UCLA Unveils Affordable Blood Test for Cancer Detection

University of California - Los Angeles Health Sciences

UCLA scientists have developed a simple and cost-effective blood test that, in early studies, shows promise in detecting multiple cancers, various liver conditions and organ abnormalities simultaneously by analyzing DNA fragments circulating in the bloodstream.

The test, described in the journal Proceedings of the National Academy of Sciences, could offer a powerful and more affordable approach to early disease detection and comprehensive health monitoring.

"Early detection is crucial," said Dr. Jasmine Zhou , the study's senior author, a professor of pathology and laboratory medicine and investigator at the UCLA Health Jonsson Comprehensive Cancer Center . "Survival rates are far higher when cancers are caught before they spread. If you detect cancer at stage one, outcomes are dramatically better than at stage four."

The new method, called MethylScan, works by analyzing cell-free DNA (cfDNA), tiny fragments of genetic material released into the blood when cells die.
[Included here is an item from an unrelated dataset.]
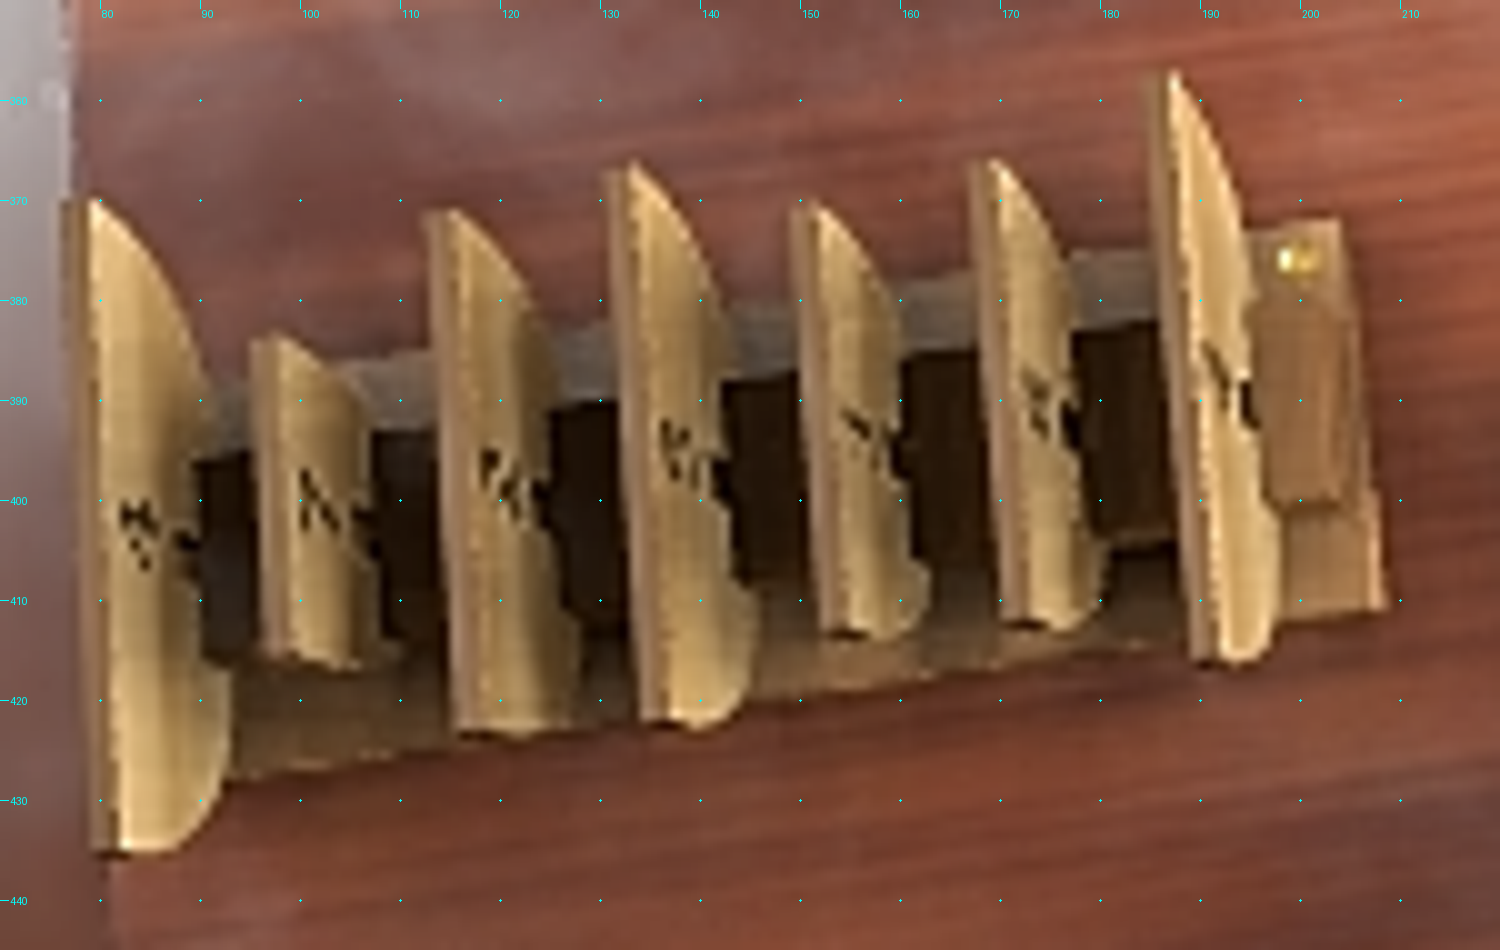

Because cells from every organ shed DNA into the bloodstream, cfDNA carries molecular signals that reflect what is happening throughout the body.
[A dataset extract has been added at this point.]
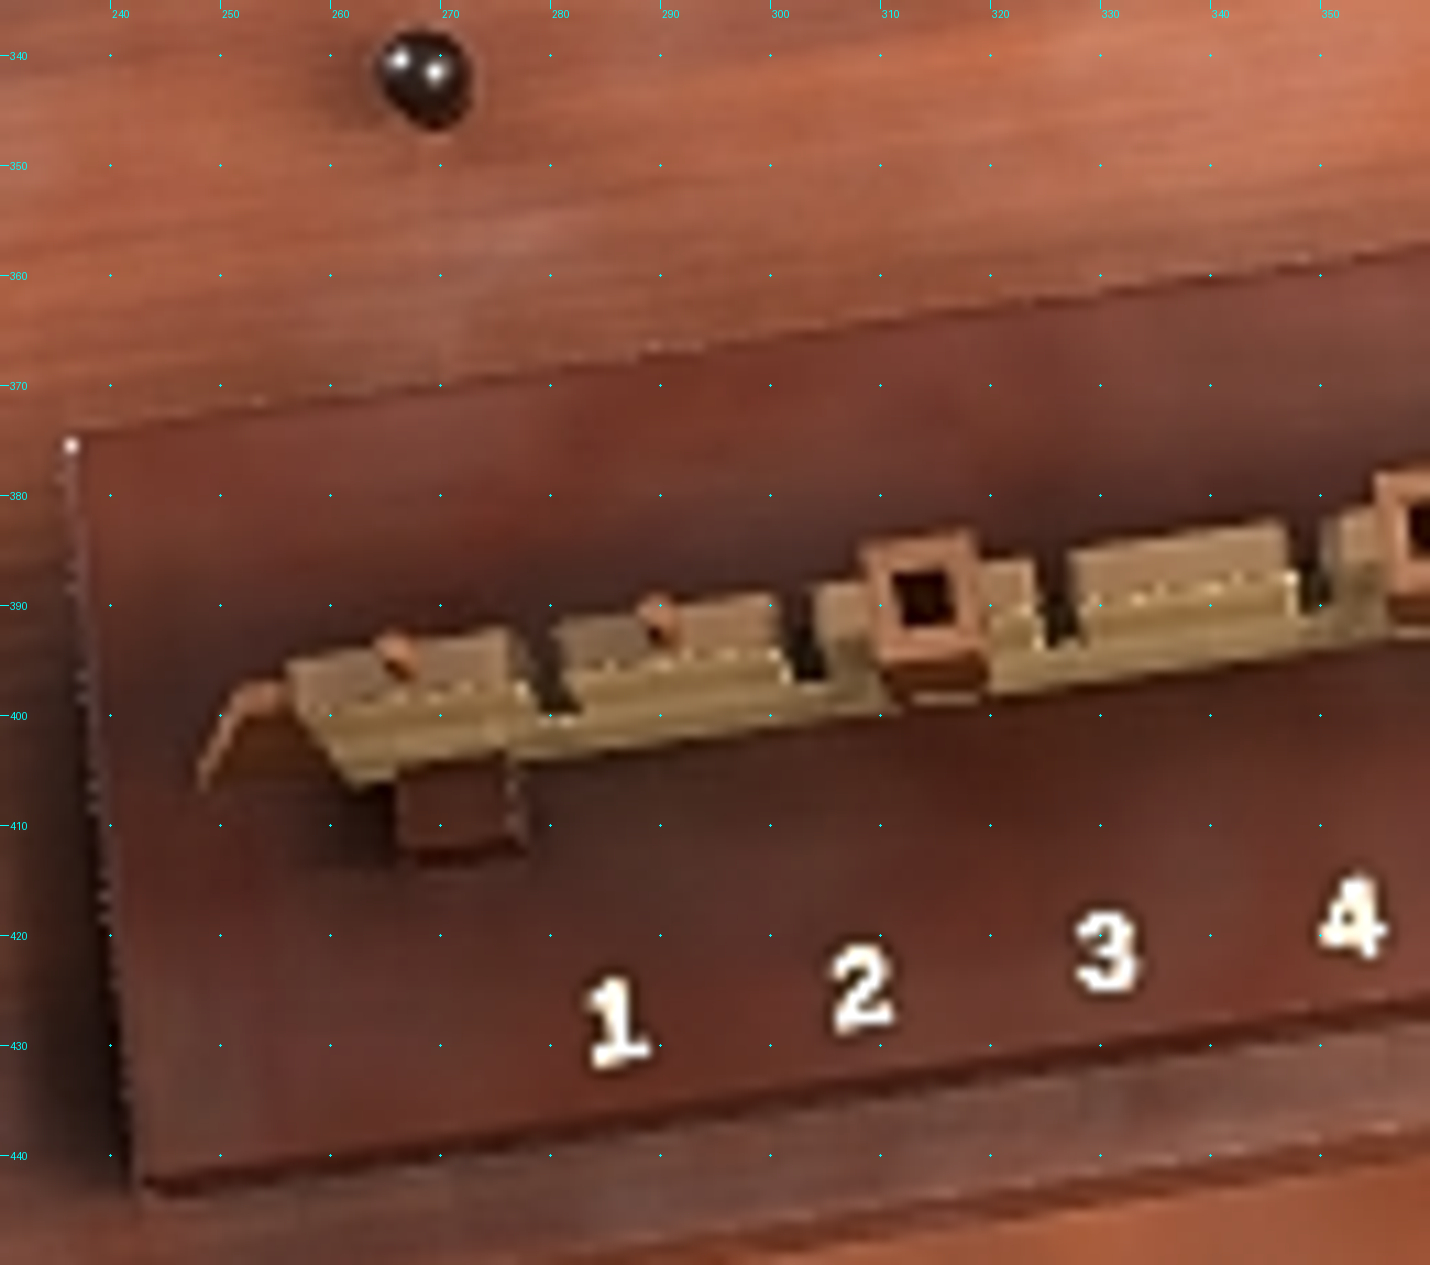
"Every day, 50 to 70 billion cells in our body die. They don't just disappear, their DNA goes into the bloodstream," Zhou said. "That means we already have information from all our organs circulating in the blood."

The idea of using blood to detect cancer, sometimes called a liquid biopsy, isn't new. Some tests already look for mutations in tumor DNA to screen for certain cancers. But those tests often focus on a limited number of genetic changes and can be expensive, in part because they require deep sequencing to detect faint tumor signals.

Instead of searching for mutations, the UCLA team examined DNA methylation, chemical tags attached to DNA that help regulate gene activity. Methylation patterns differ by tissue type and can change when cells become cancerous or diseased.

"DNA methylation reflects the health status of a tissue," said Dr. Wenyuan Li, a professor of pathology and laboratory medicine at UCLA and co-corresponding author of the study. "It's a very informative signal."

The challenge is that most cell-free DNA in the bloodstream doesn't come from tumors or injured organs. About 80% to 90% originates from normal blood cells. That creates background noise, making it difficult and costly to detect the relatively rare fragments that might signal early cancer.

To address that, the researchers built on past work to develop a technique to remove much of the background DNA before sequencing. Using specialized enzymes, they selectively cut away unmethylated DNA fragments that largely come from blood cells. By designing a genome-wide hybridization panel, the captured DNA fragments are enriched for methylated DNA from solid organs, including potentially diseased ones.

By removing the noise, the researchers say they can dramatically reduce the amount of sequencing needed, lowering costs while maintaining sensitivity. Achieving an effective sequencing depth of 300× per sample requires only 5 Gb of data, which would cost less than $20 if the price per gigabase is under $4.

To test the accuracy of MethylScan, the researchers analyzed blood samples from 1,061 people, including patients with liver, lung, ovarian and stomach cancers; individuals with liver diseases such as hepatitis B, hepatitis C, alcohol-related liver disease and metabolic-associated liver disease; people with benign lung nodules; and healthy participants. Machine learning algorithms were then applied to analyze the complex methylation data.

For multi-cancer detection, the test achieved a high level of overall accuracy. At a specificity of 98%, meaning few false positives, it detected about 63% of cancers across all stages and roughly 55% of early-stage cancers.

The test also performed well in liver cancer surveillance among high-risk individuals, including those with liver cirrhosis or HBV, detecting nearly 80% of cases at a specificity of just over 90%, meaning a less than 10% false positive rate.

Beyond simply detecting cancer, the methylation patterns helped identify where in the body a signal was coming from, known as the tissue of origin.

"Being able to trace signals back to their source is important because a positive blood test needs to be followed by imaging or other diagnostic procedures directed at the right organ," said Li.

MethylScan can work like a health radar for the body. By reading DNA signals in the blood, it can tell when specific organs, such as the liver or lungs, are under stress or damaged, even without knowing the disease in advance.

The researchers also showed that the blood test could distinguish between different types of liver disease, including viral hepatitis and metabolic-associated liver disease. It correctly classified about 85% of patients, suggesting blood-based DNA testing could reduce the need for invasive liver biopsies.

Although larger prospective trials will be needed to confirm its performance in real-world screening, Zhou said the work represents an important step toward a single, affordable blood assay that can detect a broad spectrum of diseases earlier and more comprehensively than current methods allow.

"This study demonstrates that blood-based methylation profiling can deliver clinically meaningful information across multiple diseases," said Zhou. "It's an exciting advancement that brings us closer to realizing the dream of a single assay for universal disease detection."

Weihua Zeng, Shuo Li, and Yonggang Zhou from UCLA served as co–first authors. A full list of authors can be found in the paper.

The research was supported in part by grants from the National Cancer Institute.